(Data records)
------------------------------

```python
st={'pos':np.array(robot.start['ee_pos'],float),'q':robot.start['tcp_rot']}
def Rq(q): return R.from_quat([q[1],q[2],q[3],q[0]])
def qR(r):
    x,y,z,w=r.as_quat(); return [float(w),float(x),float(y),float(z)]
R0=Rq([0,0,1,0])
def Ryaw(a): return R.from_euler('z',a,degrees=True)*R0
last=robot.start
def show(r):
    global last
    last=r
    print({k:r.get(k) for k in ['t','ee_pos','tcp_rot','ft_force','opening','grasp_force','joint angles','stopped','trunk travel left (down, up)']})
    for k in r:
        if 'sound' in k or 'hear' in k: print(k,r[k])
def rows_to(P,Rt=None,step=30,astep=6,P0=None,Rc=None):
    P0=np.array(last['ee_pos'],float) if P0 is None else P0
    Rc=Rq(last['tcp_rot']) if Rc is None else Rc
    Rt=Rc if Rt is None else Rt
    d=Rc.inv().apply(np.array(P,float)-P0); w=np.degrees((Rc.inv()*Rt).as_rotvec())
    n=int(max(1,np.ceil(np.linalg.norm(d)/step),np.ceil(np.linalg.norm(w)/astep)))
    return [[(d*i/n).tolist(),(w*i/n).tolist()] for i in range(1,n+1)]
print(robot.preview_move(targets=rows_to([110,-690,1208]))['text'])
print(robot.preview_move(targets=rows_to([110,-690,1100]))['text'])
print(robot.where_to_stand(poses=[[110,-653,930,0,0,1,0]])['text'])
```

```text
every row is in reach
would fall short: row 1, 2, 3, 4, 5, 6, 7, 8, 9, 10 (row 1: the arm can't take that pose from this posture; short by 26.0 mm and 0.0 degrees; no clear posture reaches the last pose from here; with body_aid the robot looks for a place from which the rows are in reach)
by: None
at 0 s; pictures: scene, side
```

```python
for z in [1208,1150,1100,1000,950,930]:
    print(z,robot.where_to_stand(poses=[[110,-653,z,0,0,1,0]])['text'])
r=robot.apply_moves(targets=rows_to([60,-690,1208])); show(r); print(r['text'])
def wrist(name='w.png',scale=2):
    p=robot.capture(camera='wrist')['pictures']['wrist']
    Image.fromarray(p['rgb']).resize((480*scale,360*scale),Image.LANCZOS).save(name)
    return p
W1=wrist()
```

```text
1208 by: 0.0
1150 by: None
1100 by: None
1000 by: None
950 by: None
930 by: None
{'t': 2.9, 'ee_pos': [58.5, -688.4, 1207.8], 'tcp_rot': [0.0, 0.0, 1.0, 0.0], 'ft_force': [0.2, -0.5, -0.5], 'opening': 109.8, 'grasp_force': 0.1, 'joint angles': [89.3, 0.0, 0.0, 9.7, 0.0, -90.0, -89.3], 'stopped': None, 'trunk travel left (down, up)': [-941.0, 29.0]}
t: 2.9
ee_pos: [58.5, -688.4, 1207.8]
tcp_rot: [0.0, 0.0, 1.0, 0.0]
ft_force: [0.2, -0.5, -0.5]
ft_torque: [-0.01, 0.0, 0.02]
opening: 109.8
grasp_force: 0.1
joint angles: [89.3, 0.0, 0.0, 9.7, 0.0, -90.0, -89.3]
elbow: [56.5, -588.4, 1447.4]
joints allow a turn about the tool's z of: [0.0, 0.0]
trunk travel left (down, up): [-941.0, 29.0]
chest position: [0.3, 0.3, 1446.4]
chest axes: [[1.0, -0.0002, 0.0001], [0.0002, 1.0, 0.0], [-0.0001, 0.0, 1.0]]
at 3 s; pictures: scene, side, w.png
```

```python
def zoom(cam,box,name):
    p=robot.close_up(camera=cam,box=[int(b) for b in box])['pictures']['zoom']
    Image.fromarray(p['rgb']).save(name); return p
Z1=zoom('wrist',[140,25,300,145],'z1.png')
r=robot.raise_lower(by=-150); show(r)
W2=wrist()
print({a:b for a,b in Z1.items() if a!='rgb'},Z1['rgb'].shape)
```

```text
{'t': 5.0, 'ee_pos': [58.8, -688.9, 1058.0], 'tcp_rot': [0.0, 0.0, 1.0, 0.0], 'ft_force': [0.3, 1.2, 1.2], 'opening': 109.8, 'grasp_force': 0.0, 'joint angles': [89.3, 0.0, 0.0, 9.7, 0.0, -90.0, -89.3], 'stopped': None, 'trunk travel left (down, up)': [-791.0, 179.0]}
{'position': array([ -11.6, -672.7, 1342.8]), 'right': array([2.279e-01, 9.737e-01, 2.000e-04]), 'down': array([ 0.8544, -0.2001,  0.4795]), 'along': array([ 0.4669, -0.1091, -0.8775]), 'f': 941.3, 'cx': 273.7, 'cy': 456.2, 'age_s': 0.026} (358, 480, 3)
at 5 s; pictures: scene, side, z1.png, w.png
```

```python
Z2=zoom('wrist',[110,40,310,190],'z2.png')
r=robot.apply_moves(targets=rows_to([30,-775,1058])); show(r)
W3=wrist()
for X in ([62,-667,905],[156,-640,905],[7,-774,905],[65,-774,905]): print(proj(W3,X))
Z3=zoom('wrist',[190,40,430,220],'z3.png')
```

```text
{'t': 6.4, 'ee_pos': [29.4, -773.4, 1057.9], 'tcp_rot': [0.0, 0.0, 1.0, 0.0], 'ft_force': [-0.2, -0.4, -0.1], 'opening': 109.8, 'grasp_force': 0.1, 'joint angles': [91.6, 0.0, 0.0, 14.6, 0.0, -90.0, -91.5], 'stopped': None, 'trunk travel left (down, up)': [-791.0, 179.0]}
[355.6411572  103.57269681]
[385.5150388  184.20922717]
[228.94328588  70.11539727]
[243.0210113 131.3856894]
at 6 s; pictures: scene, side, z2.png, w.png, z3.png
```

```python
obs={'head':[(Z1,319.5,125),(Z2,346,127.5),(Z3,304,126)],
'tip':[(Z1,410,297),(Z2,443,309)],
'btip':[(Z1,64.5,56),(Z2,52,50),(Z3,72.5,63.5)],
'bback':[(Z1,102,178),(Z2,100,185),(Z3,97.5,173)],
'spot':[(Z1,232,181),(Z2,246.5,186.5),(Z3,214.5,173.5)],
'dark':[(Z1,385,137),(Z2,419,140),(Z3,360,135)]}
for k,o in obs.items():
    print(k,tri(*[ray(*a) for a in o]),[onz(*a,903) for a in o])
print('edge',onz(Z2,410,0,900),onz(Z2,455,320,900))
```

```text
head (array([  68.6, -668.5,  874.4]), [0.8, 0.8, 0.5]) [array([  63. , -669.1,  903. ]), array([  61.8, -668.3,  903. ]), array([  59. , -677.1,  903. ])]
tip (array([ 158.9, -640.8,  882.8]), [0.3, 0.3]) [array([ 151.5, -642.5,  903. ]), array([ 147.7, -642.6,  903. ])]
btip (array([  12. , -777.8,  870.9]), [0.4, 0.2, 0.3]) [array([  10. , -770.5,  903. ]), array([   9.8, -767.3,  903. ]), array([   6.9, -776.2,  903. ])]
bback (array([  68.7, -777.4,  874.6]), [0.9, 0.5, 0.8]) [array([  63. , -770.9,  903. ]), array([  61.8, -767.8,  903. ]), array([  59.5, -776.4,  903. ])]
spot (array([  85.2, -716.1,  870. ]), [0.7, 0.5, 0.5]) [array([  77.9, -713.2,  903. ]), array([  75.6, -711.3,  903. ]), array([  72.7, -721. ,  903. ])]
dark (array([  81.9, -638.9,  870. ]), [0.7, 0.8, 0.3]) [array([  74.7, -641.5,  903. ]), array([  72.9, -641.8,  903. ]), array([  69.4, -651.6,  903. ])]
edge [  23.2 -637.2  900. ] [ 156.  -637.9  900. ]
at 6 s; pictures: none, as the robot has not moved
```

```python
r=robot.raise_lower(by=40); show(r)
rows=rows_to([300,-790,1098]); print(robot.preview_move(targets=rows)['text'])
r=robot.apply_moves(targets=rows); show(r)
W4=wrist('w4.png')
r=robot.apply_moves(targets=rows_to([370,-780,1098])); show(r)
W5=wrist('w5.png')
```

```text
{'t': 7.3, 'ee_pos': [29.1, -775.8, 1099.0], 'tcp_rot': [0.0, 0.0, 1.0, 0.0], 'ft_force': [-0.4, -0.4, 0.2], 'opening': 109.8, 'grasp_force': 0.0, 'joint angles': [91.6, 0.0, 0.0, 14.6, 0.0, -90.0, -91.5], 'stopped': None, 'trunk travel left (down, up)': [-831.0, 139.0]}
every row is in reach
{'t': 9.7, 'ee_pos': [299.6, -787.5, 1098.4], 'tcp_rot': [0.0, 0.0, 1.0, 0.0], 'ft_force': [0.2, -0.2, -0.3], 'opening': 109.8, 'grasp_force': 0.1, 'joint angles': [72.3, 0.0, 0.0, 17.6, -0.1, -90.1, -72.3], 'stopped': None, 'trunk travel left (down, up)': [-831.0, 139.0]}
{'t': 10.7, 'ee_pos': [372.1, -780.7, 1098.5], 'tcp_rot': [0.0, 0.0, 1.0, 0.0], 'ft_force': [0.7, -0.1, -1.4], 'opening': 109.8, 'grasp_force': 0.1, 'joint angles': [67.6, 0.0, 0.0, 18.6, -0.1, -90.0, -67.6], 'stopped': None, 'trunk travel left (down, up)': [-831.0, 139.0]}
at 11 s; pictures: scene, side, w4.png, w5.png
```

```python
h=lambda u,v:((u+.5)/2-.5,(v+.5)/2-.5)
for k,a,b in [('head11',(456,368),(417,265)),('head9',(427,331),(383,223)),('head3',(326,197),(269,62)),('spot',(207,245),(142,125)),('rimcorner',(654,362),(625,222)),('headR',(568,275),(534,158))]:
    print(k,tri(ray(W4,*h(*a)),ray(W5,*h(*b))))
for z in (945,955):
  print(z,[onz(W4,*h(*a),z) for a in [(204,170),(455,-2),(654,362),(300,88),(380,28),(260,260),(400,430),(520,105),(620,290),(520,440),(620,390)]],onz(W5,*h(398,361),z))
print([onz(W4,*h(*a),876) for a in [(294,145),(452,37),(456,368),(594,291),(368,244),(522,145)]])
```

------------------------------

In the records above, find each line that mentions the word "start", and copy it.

st={'pos':np.array(robot.start['ee_pos'],float),'q':robot.start['tcp_rot']}
last=robot.start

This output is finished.